There is, however, a significant problem with this new system, one that will likely impede the CIO’s ability to hold high-level politicians and their cronies accountable: The CIO lacks the power to prosecute most of the cases it investigates. The CIO does have the limited authority to prosecute SPO prosecutors (including the Prosecutor General, who heads the SPO), as well as judges and high-ranking police officers. But for all of its other investigations, the CIO must turn the results of its inquiries over to the SPO, which retains the discretion to decide whether or whom to prosecute. Without independent prosecutorial authority, the CIO is unlikely to live up to its potential to make significant progress against high-level corruption.

            To be sure, not all anticorruption agencies have independent prosecutorial authority—some do and some do not. But in South Korea’s case, it is unwise to leave prosecutorial decisions in high-level corruption cases with the SPO. The SPO has, unfortunately, a deserved reputation as a politically-biased that tends to go easy on well-connected criminals. This tendency comes from the top: The SPO prosecutors handling cases that involve powerful politicians or other well-connected suspects often face pressure or outright coercion from their SPO superiors to drop the cases, even when there is sufficient evidence for prosecution. Perhaps even more troubling, there are concerns that the SPO has used its power over prosecutions to thwart attempts to reform the SPO itself. In one particularly high-profile and troubling recent example, in 2019 the SPO conveniently indicted President Moon’s justice minister Cho Kuk—who was tasked to take the lead on prosecutorial reform efforts that the SPO opposed—for bribery, fraud, and manipulation of evidence. Many questioned the legitimacy of this move, suspecting the SPO of retaliation. Whether or not this is true, most South Koreans do not believe prosecutors do their job fairly or are capable of rooting out high-level corruption.

For this reason, even if the CIO works exactly as designed, it is unlikely to achieve its ultimate goals. Even if the CIO finds evidence that incriminates a powerful government official, the fact that the SPO—susceptible to corrupting political influences—can decline to prosecute (either formally or through pretextual delays) means that these cases may never move forward.

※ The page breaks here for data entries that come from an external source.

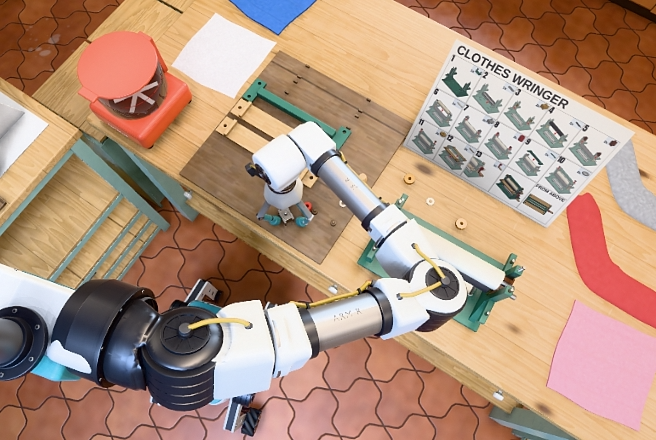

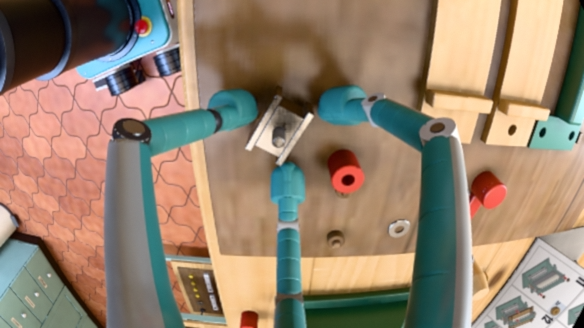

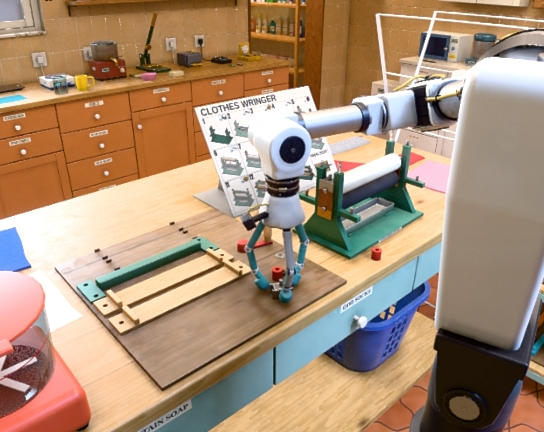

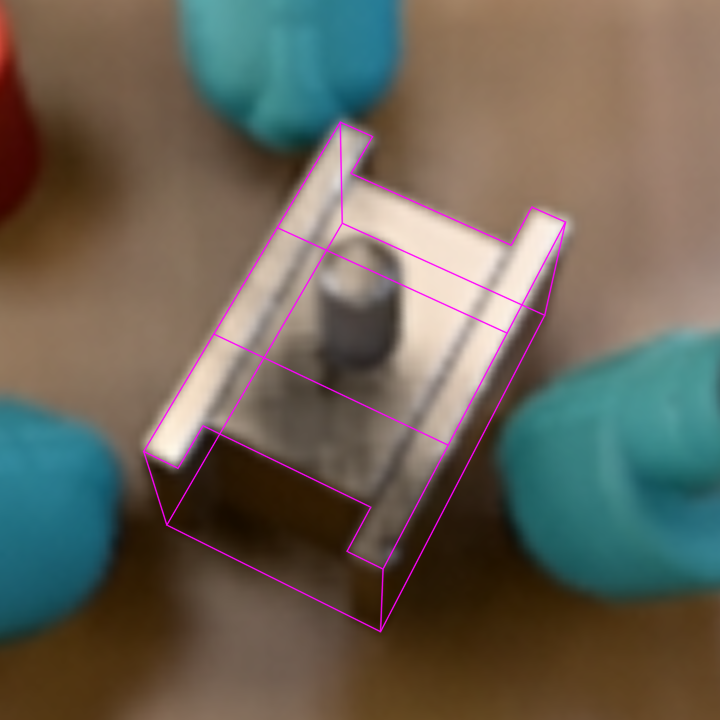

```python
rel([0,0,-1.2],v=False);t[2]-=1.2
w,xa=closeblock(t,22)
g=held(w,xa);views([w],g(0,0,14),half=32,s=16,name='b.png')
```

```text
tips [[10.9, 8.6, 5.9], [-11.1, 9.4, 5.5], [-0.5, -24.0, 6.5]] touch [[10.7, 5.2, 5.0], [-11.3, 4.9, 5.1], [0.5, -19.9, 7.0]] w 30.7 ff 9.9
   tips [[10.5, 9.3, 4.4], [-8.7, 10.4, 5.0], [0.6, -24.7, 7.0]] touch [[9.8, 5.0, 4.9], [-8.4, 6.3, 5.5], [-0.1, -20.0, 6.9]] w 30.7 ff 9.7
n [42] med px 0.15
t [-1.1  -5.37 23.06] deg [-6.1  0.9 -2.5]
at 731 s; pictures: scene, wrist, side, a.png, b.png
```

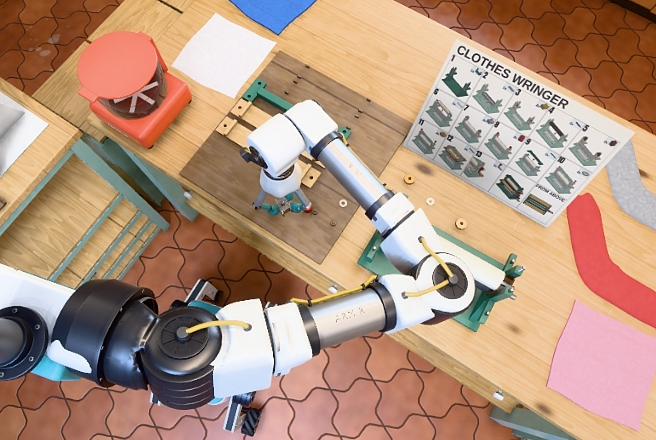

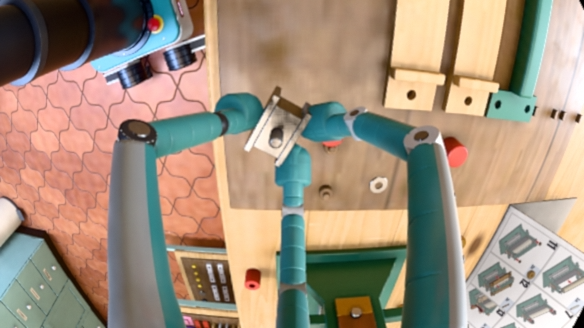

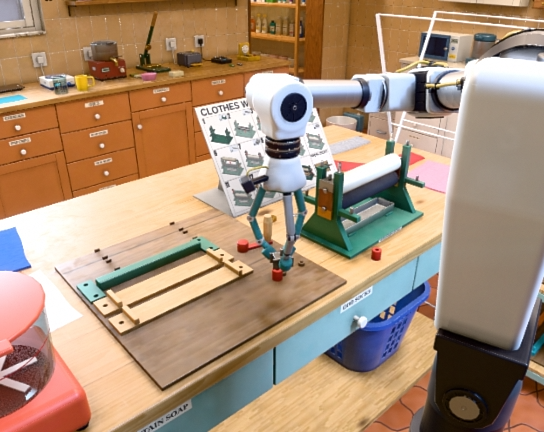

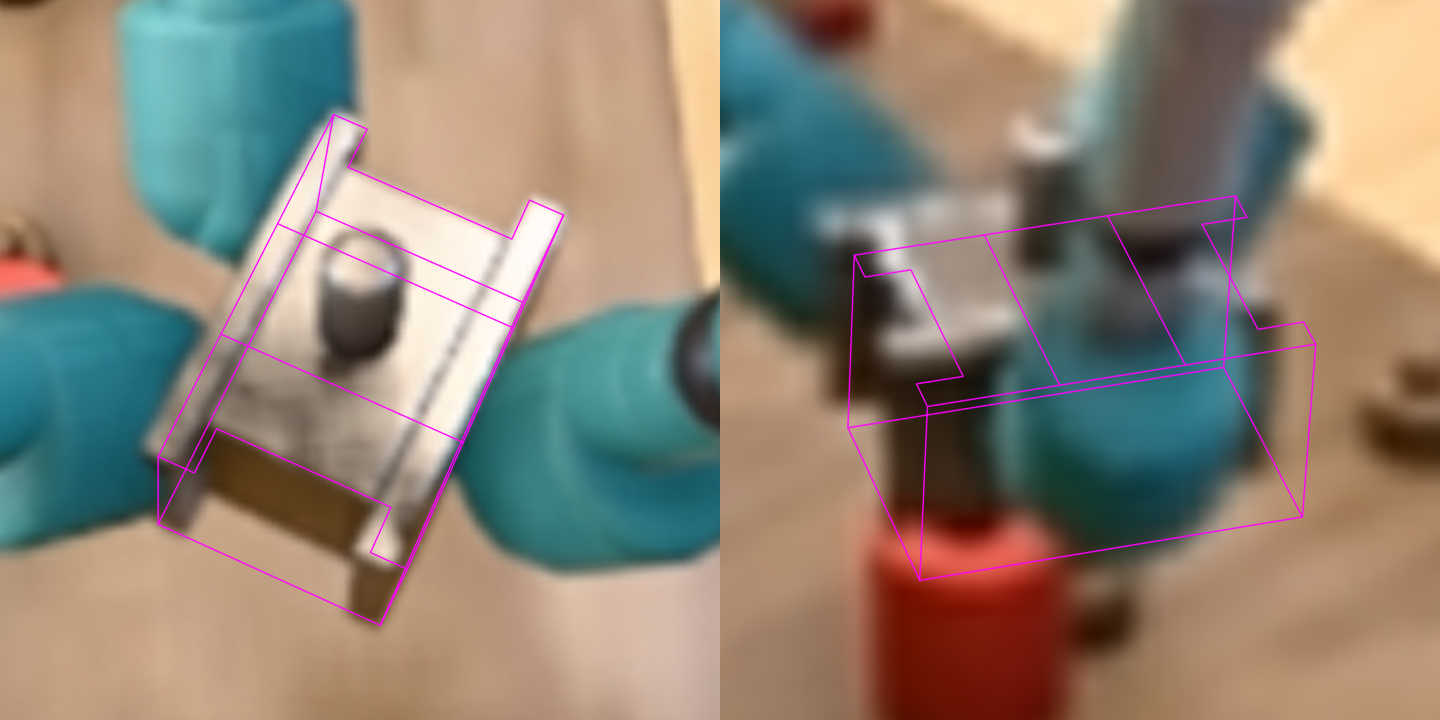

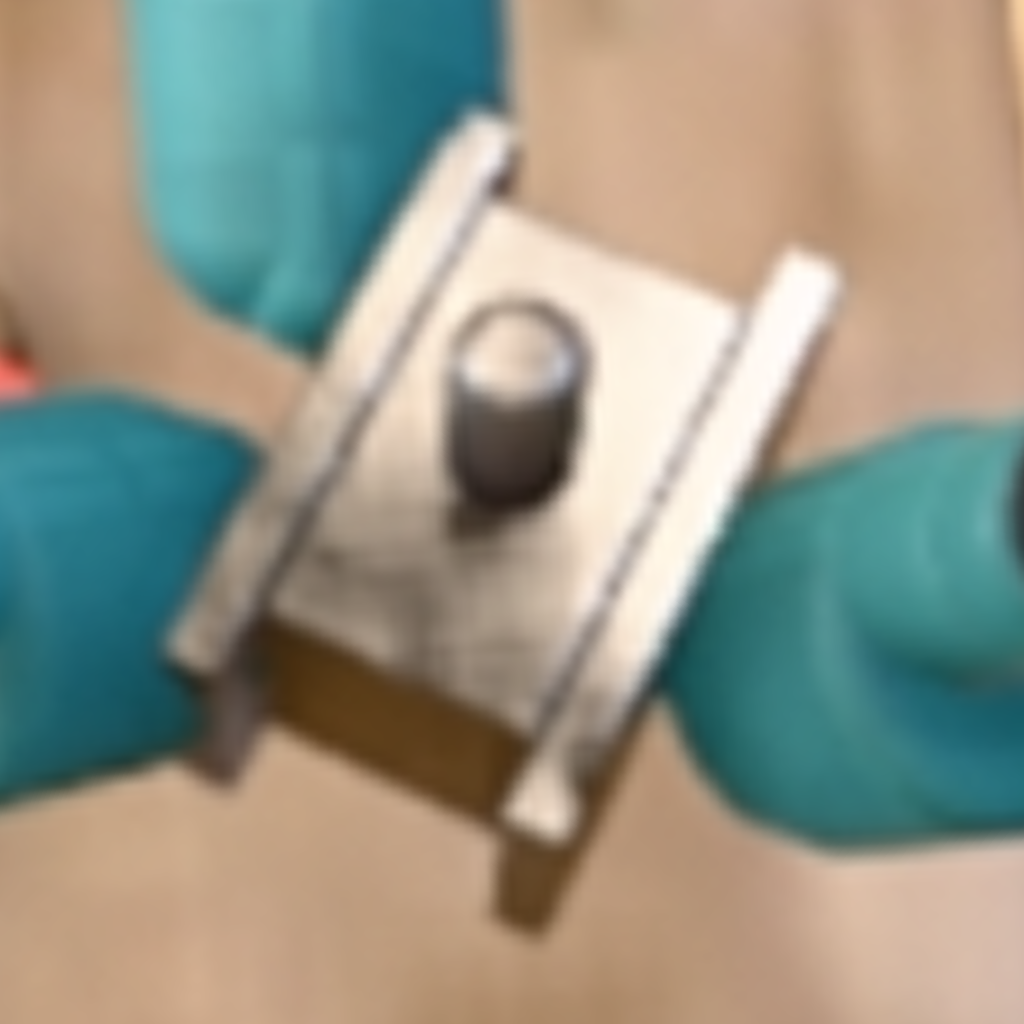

To be sure, the CIO does have the power to investigate the SPO, and could therefore open an inquiry into whether a particular exercise of the SPO’s prosecutorial discretion was itself corrupt. (For example, in a case like that of Cho Kuk, the CIO could investigate whether the SPO’s motivations were genuine or whether it was engaged in an unlawful political attack intended to harm President Moon’s administration.) But this is both inefficient and insufficient, because the CIO could remedy the problem only by launching an entirely new investigation into the SPO’s exercise of its prosecutorial discretion, with no guarantee that corruption in that decision could ultimately be proven.

The CIO was designed to end the SPO’s monopoly over the justice system. Yet that objective remains unfulfilled. The CIO should be given the broader power to prosecute a larger array of government officials. Doing so would reign in the unchecked power of the SPO and place government officials on notice that their corrupt activities will no longer be tolerated.